Un courant d'air les enroula en réponse. Puis, derrière les troncs , de l'autre côté de la clairière, les ombres se mirent à bouger, dévoilant un vieil homme fée, qu'ils reconnurent comme celui de la vision. Orchias était suivi des survivants de l'attaque, ainsi que de quelques jeunes fées. Lysiana descendit de son Kô et vint s'agenouiller devant eux.
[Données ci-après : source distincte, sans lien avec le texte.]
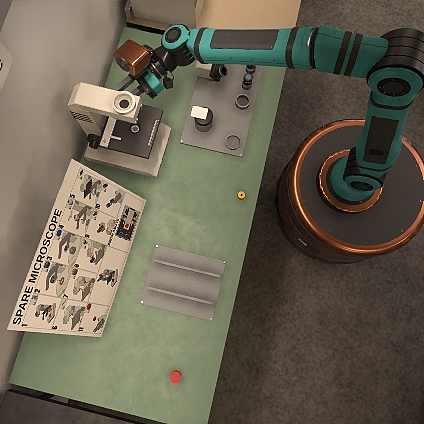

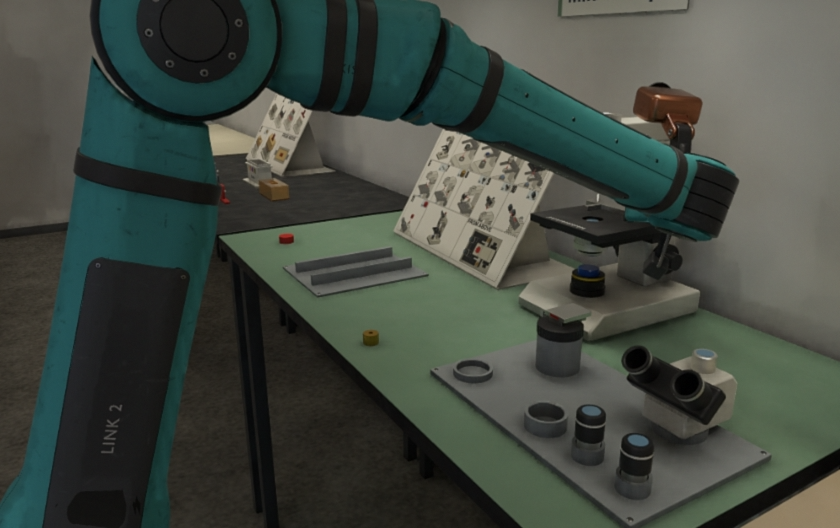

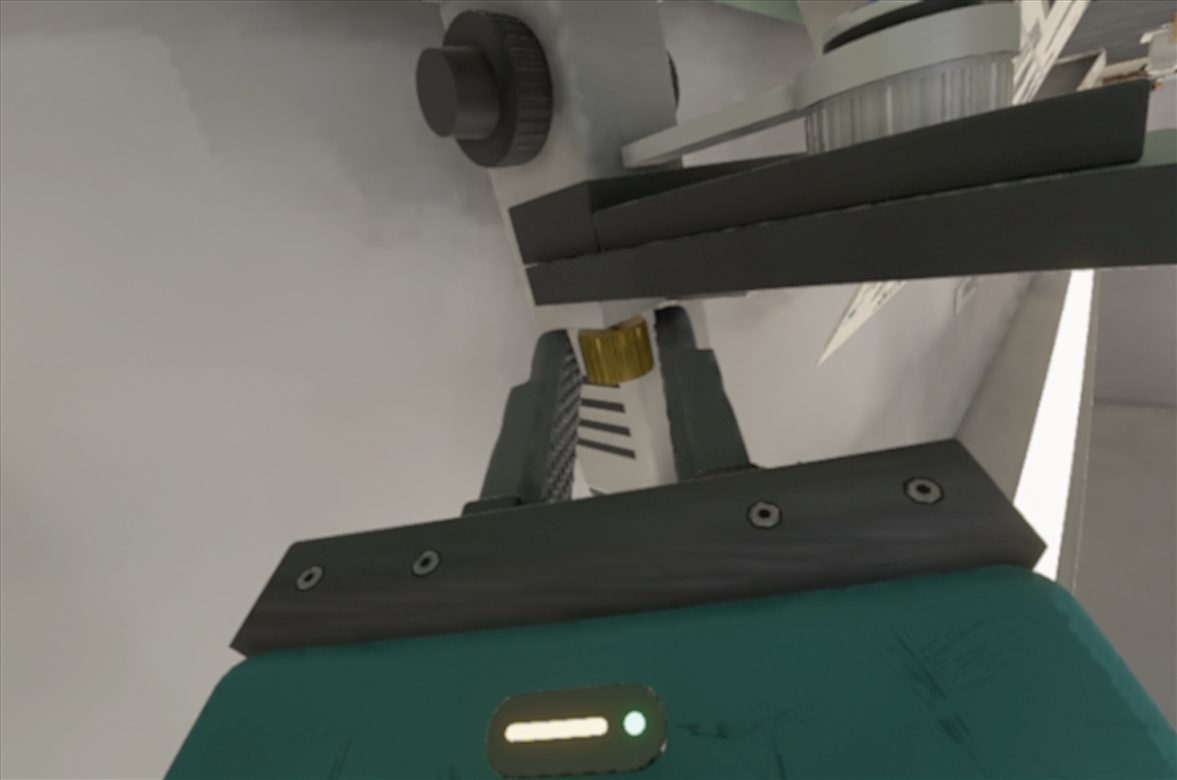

-Que peut-on faire Orchias ? S'inquièta-t-elle en les observant tour à tour. Laissez-moi vous soigner. Les garçons ? Vous voulez bien aider à déblayer ?

-Ça marche, acquiescèrent-ils

Malgré le fait que les fées furent peu nombreuses, elles avaient une telle quantité de blessures que Lysiana mit plus de deux heures à les soigner. Pendant ce temps-là, Zohan, Gwyldann ,Isaac et Zark nettoyèrent les restes des maisons, laissant les fées s'occuper des morts qu'ils découvraient. Au milieu des bouts de bois noircis, ils remarquèrent la présence de plusieurs bourgeons de fleurs de toutes les nuances de couleurs, gros comme leurs poings, qui luisaient faiblement, à intervalles réguliers, comme un cœur qui battait doucement.

-Qu'est-ce que c'est ? S'exclama Isaac.

-Les futures fées des plantes qui vont naître, expliqua Orchias. Lorsqu'une fée meurt, elle laisse sa place à une jeune et nouvelle fée. Cependant, dans l'état où sont les choses, nous ne pouvons pas les accueillir et devons ralentir le processus de renaissance.

-Je peux reconstruire le village, intervint Lysiana. Je ne pourrais pas ramener les objets qui contenaient vos souvenirs, mais je peux reconstruire vos habitations.

-Nous serions heureux de recevoir ton aide, s'inclina Orchias.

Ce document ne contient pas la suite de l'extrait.